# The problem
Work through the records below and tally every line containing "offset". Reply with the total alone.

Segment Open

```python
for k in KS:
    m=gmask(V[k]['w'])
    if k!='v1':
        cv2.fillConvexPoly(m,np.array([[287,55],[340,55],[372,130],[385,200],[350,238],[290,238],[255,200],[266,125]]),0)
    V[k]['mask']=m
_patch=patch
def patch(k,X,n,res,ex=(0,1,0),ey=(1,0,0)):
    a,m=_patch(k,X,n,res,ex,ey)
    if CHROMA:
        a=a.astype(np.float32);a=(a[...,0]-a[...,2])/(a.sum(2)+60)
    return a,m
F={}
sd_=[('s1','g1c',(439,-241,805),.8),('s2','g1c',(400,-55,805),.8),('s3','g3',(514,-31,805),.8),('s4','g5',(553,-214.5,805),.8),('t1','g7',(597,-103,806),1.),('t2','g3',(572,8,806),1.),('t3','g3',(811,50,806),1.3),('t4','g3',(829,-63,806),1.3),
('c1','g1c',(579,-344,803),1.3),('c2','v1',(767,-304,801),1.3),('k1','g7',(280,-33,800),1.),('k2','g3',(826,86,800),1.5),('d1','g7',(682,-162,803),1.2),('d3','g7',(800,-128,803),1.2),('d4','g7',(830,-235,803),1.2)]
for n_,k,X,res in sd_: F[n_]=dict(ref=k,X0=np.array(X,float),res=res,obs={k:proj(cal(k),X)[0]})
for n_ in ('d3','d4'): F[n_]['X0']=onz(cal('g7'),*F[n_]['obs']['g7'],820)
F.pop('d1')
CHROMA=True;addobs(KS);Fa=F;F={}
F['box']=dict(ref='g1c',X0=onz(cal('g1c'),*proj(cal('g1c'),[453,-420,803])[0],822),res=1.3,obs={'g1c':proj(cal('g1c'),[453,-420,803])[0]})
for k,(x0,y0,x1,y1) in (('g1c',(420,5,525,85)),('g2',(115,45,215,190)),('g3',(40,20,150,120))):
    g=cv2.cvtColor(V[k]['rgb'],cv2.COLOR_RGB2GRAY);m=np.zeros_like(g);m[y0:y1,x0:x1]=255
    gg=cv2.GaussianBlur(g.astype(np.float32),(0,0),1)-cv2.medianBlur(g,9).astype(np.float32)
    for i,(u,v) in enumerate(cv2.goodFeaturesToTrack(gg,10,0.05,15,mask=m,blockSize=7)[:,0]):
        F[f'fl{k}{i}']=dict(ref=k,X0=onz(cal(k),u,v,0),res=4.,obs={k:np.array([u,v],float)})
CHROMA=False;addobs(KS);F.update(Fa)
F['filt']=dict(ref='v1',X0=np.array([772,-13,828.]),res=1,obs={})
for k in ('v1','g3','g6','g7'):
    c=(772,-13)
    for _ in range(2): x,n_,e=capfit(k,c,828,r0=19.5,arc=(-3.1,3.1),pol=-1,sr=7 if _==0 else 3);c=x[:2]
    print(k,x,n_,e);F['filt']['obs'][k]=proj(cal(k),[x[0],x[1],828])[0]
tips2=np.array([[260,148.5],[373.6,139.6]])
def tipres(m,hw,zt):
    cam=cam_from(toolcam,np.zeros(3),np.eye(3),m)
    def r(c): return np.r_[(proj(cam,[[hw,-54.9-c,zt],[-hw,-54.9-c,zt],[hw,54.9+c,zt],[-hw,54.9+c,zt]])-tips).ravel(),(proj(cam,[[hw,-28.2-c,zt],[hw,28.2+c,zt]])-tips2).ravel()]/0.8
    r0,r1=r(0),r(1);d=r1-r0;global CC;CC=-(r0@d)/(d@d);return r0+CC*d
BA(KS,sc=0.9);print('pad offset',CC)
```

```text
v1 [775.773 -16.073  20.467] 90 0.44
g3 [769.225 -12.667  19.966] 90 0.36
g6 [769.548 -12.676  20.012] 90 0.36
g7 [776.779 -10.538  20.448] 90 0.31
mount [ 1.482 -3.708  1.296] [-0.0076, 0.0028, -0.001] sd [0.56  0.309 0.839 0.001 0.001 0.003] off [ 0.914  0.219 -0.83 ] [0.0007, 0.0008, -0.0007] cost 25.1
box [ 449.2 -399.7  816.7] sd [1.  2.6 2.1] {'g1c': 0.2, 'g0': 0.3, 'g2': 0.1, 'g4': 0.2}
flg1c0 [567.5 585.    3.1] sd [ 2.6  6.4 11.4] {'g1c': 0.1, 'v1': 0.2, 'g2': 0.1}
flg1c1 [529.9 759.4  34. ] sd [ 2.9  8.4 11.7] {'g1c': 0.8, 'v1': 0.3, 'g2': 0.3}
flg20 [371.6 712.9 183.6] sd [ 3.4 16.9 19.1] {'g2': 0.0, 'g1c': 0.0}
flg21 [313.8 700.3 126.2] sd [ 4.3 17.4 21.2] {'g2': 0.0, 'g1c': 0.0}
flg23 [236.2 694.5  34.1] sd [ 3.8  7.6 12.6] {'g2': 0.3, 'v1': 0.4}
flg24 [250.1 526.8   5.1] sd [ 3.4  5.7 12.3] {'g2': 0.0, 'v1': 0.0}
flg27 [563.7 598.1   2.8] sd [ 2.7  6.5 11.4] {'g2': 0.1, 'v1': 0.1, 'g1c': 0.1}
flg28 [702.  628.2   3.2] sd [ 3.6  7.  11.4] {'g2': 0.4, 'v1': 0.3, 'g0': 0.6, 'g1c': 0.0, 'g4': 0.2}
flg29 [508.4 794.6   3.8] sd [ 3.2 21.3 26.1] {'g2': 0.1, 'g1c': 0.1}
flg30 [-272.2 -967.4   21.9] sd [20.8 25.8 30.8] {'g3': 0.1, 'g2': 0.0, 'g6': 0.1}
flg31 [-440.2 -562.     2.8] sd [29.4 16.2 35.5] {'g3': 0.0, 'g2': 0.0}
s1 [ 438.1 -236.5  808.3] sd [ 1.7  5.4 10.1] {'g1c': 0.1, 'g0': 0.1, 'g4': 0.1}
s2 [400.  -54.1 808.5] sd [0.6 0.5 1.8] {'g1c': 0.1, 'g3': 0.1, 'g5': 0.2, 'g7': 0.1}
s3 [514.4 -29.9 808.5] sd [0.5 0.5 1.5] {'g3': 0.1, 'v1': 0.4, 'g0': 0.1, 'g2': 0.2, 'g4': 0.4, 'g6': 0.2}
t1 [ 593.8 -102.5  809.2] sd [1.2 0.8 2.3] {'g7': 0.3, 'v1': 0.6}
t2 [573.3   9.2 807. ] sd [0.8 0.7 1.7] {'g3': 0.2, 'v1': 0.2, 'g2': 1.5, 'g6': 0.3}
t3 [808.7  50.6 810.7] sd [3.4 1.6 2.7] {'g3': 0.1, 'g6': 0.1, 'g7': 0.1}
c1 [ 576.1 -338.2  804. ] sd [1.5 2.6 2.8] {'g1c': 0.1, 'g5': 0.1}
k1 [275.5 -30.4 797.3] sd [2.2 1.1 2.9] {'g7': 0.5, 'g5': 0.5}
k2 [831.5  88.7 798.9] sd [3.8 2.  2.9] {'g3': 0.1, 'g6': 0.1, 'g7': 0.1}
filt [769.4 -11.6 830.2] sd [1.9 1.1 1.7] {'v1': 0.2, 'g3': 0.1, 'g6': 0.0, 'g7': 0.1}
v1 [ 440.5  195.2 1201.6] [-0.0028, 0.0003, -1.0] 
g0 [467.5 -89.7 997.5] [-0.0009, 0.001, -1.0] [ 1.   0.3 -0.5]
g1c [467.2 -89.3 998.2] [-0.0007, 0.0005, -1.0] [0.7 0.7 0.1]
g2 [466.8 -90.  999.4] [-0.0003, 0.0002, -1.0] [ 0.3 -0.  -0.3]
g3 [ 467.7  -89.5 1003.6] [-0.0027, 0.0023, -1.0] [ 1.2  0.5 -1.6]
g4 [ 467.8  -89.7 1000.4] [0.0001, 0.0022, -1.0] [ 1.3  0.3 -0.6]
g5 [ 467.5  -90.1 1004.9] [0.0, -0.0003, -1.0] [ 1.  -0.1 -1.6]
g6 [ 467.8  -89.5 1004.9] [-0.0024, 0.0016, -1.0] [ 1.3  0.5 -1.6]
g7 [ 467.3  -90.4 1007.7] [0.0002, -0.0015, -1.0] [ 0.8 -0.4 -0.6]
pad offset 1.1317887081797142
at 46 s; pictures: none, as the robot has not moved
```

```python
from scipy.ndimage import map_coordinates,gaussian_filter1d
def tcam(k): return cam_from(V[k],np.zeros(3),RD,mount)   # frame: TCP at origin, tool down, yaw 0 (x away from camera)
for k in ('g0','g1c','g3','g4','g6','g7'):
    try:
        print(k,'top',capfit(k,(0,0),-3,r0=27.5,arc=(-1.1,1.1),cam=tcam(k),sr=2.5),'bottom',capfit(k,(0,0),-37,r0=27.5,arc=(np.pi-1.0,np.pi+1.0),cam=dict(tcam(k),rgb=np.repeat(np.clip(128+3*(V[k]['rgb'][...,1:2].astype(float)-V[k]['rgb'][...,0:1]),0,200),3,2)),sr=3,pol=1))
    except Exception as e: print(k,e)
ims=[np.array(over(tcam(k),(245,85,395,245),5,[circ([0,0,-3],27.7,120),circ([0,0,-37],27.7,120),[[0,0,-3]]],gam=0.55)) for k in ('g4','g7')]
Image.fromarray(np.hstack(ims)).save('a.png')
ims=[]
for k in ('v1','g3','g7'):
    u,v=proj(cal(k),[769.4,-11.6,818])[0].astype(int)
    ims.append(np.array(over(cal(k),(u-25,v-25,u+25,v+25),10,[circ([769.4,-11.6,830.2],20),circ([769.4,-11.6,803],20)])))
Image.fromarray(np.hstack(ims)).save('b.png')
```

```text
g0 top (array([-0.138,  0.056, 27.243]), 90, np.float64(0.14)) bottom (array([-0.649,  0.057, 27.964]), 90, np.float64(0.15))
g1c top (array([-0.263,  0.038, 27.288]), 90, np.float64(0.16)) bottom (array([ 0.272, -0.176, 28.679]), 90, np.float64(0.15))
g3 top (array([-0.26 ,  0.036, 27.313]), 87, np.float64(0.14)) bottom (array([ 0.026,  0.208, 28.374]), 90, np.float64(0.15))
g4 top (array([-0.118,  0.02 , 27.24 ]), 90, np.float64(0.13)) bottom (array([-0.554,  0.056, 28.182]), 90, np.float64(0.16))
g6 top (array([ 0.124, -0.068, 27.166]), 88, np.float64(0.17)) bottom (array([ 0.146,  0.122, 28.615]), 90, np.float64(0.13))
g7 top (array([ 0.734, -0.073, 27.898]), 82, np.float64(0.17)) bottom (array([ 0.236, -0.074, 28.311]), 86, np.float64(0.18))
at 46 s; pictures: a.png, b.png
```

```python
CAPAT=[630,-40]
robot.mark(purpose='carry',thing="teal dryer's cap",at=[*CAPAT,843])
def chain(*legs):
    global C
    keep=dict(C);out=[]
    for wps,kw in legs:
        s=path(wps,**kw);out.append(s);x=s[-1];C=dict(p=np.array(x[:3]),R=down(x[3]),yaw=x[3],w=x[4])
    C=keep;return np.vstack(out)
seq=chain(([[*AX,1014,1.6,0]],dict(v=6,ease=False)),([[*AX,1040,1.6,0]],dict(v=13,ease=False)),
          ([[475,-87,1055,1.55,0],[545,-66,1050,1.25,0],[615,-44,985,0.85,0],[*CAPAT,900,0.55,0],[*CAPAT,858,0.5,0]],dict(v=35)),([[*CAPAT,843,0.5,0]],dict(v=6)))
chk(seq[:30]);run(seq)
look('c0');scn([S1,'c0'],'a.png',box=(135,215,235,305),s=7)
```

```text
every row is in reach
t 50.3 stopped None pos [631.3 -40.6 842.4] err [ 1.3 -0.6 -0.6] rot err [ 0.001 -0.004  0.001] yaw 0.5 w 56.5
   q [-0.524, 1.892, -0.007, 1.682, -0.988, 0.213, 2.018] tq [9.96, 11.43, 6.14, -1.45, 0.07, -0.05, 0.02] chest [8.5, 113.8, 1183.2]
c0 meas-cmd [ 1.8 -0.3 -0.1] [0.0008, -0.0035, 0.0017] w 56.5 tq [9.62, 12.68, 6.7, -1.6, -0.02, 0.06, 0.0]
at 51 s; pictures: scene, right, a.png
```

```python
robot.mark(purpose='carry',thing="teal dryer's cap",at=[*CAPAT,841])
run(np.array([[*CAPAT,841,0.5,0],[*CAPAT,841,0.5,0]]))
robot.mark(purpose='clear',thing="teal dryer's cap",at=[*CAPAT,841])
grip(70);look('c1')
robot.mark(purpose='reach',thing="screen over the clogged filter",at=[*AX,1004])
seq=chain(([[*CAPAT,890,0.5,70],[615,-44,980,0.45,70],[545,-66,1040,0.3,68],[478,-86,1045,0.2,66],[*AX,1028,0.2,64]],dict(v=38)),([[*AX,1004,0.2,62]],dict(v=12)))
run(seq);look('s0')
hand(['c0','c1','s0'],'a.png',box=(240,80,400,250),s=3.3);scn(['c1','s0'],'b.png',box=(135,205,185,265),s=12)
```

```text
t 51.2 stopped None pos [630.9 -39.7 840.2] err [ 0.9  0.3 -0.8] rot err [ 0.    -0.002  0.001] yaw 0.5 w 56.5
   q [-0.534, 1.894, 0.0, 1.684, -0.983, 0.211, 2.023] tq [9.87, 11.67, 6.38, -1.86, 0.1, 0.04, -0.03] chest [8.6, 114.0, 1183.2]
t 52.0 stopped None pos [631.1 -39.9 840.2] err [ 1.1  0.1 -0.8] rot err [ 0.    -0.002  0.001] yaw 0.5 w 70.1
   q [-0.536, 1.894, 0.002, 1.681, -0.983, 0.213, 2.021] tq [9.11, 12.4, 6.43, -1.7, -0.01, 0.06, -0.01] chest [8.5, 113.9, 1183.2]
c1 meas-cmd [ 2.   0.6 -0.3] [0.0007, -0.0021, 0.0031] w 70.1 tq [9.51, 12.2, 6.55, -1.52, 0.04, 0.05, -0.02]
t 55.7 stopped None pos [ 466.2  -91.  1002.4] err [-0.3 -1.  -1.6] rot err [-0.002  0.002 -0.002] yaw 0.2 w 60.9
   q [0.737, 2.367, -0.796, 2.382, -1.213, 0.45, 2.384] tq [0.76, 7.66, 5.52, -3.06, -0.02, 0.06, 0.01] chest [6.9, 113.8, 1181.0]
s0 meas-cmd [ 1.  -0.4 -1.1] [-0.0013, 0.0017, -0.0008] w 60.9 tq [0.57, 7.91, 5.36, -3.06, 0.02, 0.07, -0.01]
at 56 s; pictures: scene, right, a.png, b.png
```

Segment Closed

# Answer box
2